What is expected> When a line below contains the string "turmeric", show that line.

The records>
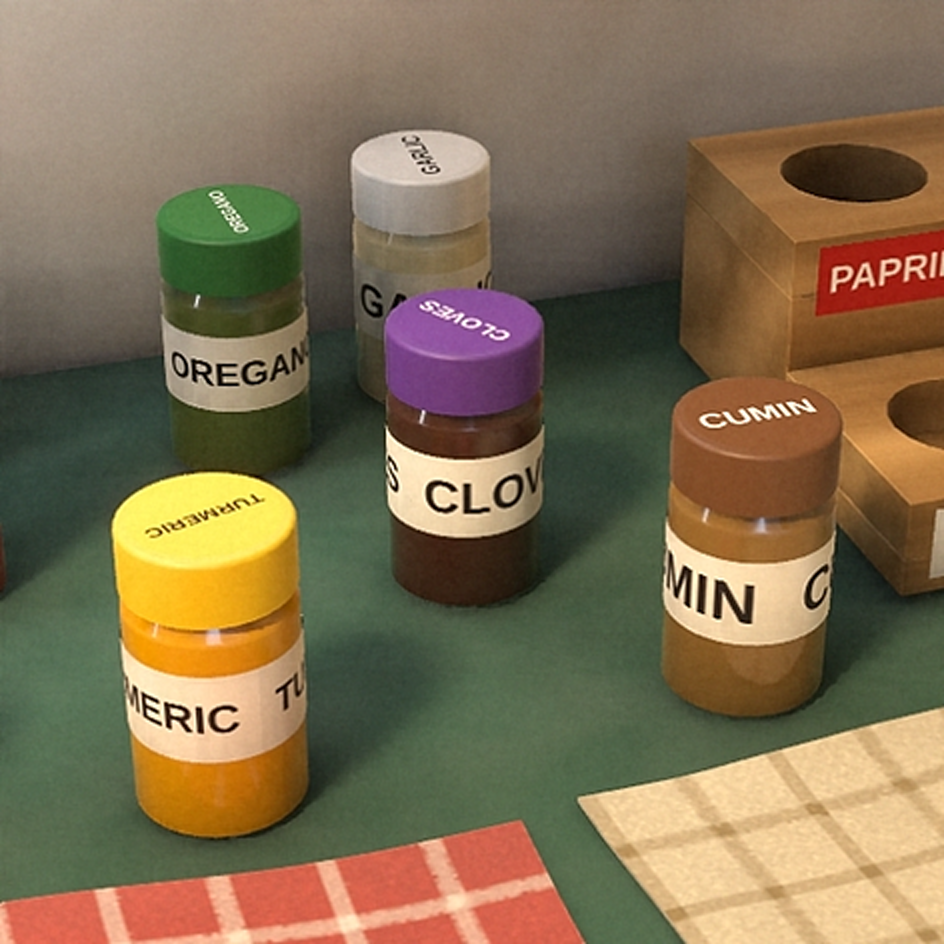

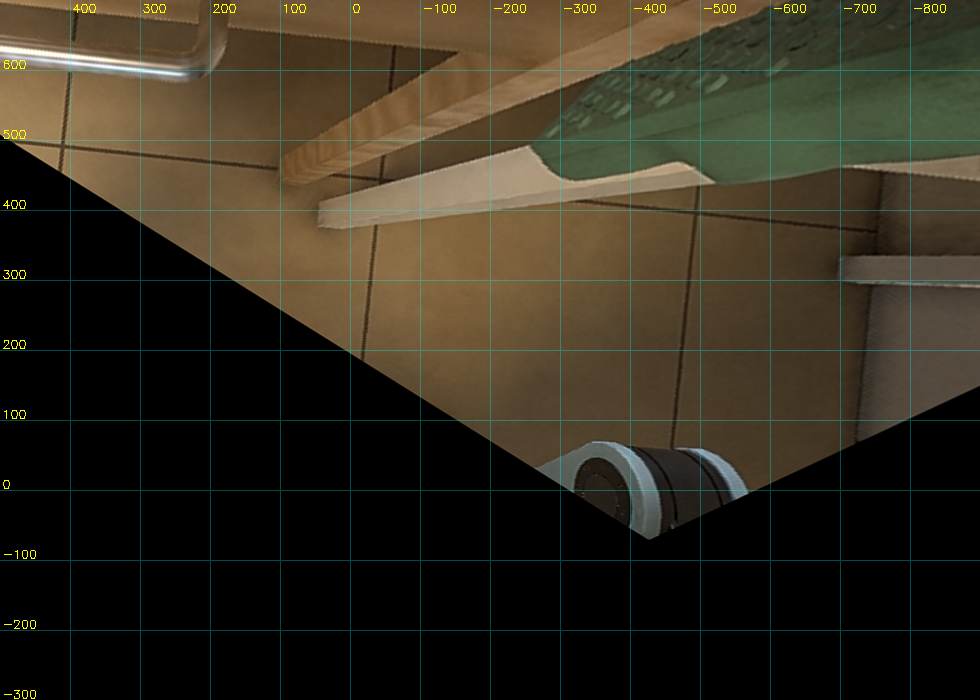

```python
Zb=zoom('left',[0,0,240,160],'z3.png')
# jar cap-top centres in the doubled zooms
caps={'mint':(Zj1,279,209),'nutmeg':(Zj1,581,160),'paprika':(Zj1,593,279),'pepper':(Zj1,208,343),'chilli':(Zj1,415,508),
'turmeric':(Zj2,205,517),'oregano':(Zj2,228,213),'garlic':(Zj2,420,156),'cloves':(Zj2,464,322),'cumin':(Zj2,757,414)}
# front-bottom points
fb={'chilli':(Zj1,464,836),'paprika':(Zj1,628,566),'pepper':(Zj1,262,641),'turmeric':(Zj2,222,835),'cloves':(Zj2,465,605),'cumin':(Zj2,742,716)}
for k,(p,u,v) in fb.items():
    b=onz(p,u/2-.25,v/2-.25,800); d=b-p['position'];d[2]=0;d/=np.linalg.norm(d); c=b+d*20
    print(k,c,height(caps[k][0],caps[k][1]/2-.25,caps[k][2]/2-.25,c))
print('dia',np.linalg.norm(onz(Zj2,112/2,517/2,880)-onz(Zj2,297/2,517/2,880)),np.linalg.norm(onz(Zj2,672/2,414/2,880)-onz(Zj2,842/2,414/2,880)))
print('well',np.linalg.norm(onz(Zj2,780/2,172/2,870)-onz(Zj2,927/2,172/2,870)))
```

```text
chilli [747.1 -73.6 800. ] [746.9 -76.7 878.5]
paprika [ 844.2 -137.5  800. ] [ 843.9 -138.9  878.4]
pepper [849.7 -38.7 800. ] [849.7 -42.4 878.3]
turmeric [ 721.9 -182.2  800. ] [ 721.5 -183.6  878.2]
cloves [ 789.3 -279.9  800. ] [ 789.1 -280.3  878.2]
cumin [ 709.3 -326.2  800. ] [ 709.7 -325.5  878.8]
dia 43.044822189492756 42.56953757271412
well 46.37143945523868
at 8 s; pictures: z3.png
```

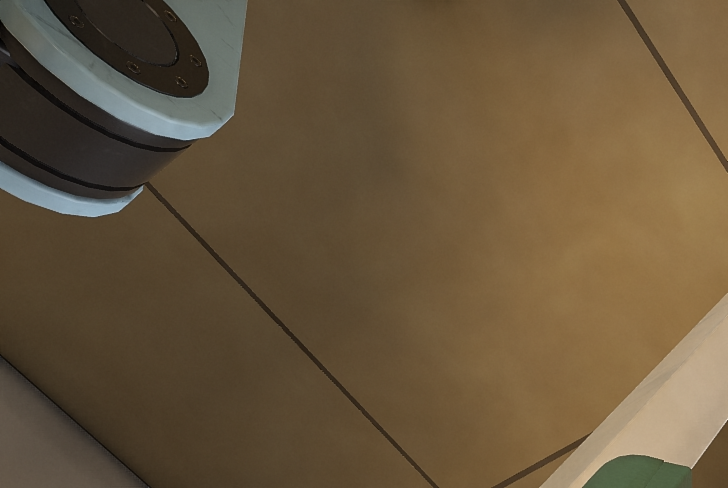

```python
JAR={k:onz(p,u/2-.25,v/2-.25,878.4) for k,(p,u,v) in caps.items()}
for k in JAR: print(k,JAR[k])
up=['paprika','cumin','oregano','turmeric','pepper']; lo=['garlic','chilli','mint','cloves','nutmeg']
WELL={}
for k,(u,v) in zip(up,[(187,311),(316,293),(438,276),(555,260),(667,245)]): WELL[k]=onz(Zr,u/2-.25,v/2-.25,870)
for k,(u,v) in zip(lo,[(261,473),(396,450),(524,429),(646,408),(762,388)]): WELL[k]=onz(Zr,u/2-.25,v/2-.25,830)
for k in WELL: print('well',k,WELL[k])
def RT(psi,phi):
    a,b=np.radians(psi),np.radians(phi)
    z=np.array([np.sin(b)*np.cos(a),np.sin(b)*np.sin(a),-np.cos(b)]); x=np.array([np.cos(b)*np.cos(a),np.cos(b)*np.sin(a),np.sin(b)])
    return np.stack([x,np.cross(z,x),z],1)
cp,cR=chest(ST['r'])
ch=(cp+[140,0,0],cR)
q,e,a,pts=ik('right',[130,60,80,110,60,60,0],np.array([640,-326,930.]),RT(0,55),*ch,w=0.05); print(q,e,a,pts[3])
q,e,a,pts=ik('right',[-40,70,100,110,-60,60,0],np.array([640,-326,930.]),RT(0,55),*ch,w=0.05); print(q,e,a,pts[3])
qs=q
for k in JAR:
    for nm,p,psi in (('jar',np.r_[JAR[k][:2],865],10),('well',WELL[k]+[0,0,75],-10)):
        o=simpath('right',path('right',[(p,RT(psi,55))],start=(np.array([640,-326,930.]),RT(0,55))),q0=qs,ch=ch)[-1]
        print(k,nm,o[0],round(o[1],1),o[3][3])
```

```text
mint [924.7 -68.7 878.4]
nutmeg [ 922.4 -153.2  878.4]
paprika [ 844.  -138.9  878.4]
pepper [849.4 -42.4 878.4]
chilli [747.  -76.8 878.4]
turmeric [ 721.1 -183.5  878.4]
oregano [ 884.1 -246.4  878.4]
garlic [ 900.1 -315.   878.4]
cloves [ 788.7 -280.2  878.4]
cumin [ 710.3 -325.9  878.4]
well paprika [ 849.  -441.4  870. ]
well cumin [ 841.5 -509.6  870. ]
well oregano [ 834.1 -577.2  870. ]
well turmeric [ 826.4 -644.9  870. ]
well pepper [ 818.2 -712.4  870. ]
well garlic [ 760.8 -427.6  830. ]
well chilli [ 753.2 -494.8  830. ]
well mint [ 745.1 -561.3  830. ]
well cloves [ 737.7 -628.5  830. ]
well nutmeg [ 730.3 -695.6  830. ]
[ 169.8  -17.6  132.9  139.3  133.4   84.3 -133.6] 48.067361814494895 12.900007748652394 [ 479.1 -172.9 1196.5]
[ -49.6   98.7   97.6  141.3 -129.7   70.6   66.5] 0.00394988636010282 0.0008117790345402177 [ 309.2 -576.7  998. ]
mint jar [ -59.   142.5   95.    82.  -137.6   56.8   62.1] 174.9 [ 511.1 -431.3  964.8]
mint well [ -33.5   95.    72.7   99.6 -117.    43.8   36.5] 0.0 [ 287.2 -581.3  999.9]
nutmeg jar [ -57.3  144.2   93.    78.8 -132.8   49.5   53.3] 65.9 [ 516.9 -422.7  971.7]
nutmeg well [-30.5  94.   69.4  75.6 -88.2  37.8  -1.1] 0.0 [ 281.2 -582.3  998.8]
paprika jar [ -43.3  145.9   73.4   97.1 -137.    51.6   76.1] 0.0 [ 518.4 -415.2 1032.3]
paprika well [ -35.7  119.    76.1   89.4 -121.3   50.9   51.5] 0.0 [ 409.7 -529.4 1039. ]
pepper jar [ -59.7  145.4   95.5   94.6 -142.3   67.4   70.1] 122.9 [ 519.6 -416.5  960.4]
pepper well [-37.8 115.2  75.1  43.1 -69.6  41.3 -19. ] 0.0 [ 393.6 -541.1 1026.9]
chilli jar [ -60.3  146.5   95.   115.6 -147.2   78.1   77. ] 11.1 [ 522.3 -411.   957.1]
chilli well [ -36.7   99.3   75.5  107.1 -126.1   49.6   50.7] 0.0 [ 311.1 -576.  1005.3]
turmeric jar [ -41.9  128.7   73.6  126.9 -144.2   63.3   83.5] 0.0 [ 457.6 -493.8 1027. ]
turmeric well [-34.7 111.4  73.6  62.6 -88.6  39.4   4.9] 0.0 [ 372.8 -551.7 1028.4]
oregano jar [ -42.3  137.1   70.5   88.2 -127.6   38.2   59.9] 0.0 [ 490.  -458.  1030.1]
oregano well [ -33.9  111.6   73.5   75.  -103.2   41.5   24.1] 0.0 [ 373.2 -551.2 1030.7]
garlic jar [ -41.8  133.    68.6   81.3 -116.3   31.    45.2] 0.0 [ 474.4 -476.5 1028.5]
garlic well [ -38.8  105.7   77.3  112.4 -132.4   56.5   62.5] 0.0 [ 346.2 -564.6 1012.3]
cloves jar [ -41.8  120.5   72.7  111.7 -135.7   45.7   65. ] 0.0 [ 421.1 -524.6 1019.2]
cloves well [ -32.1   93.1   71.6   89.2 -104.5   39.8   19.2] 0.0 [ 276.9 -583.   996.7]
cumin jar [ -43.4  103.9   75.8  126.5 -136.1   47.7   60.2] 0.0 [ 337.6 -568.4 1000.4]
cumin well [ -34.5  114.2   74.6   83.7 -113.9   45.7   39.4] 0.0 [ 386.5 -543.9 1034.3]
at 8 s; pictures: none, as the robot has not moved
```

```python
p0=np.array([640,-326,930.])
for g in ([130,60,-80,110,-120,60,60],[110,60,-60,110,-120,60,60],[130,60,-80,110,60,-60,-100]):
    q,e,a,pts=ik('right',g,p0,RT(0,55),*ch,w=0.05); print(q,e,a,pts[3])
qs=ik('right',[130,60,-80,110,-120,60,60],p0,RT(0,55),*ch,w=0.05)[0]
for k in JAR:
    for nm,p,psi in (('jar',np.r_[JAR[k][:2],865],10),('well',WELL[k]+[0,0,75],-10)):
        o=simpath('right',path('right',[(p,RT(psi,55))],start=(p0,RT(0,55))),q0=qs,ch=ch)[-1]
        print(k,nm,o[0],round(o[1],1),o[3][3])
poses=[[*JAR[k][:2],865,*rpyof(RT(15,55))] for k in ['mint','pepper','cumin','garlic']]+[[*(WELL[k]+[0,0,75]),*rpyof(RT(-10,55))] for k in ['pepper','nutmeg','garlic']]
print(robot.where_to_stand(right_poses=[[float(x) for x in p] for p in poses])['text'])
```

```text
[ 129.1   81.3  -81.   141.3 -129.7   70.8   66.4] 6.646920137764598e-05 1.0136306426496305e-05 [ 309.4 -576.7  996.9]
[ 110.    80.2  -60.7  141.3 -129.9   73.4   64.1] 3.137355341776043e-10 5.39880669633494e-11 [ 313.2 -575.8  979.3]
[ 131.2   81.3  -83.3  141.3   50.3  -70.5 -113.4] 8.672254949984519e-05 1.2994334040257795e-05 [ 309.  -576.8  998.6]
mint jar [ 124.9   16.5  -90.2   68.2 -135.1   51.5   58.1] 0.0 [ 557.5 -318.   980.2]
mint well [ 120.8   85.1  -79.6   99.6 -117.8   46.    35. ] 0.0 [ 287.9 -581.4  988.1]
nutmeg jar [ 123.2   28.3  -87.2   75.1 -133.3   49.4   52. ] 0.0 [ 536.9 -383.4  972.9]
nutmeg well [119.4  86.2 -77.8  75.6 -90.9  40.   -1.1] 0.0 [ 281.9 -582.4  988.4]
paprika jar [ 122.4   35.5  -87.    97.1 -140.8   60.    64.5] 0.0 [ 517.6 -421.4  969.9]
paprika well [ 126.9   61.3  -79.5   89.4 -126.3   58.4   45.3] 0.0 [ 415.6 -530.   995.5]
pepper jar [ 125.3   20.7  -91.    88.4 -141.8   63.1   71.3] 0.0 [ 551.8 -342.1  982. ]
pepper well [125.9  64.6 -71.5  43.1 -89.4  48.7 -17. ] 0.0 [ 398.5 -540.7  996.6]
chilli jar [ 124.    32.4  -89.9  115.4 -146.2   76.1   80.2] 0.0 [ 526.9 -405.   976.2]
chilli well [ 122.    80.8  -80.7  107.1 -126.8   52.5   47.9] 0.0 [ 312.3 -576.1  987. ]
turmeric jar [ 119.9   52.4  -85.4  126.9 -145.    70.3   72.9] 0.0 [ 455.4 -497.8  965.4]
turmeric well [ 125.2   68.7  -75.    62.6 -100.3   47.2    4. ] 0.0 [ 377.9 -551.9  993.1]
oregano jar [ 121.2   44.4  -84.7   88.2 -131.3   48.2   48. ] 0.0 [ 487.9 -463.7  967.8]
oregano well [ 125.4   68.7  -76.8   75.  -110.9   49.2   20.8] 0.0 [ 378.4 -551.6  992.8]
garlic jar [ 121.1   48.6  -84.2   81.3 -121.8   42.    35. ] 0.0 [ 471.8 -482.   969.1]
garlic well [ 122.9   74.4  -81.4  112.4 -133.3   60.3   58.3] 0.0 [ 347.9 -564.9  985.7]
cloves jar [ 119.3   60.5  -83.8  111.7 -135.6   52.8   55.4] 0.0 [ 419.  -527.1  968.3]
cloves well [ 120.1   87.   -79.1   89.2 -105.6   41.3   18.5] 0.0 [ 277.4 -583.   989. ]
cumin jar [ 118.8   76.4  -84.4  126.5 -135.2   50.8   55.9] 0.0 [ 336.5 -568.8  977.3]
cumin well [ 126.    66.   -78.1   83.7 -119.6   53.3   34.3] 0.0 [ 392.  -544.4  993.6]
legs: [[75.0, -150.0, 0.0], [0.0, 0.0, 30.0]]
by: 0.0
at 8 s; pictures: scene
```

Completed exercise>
'turmeric':(Zj2,205,517),'oregano':(Zj2,228,213),'garlic':(Zj2,420,156),'cloves':(Zj2,464,322),'cumin':(Zj2,757,414)}
fb={'chilli':(Zj1,464,836),'paprika':(Zj1,628,566),'pepper':(Zj1,262,641),'turmeric':(Zj2,222,835),'cloves':(Zj2,465,605),'cumin':(Zj2,742,716)}
turmeric [ 721.9 -182.2  800. ] [ 721.5 -183.6  878.2]
up=['paprika','cumin','oregano','turmeric','pepper']; lo=['garlic','chilli','mint','cloves','nutmeg']
turmeric [ 721.1 -183.5  878.4]
well turmeric [ 826.4 -644.9  870. ]
turmeric jar [ -41.9  128.7   73.6  126.9 -144.2   63.3   83.5] 0.0 [ 457.6 -493.8 1027. ]
turmeric well [-34.7 111.4  73.6  62.6 -88.6  39.4   4.9] 0.0 [ 372.8 -551.7 1028.4]
turmeric jar [ 119.9   52.4  -85.4  126.9 -145.    70.3   72.9] 0.0 [ 455.4 -497.8  965.4]
turmeric well [ 125.2   68.7  -75.    62.6 -100.3   47.2    4. ] 0.0 [ 377.9 -551.9  993.1]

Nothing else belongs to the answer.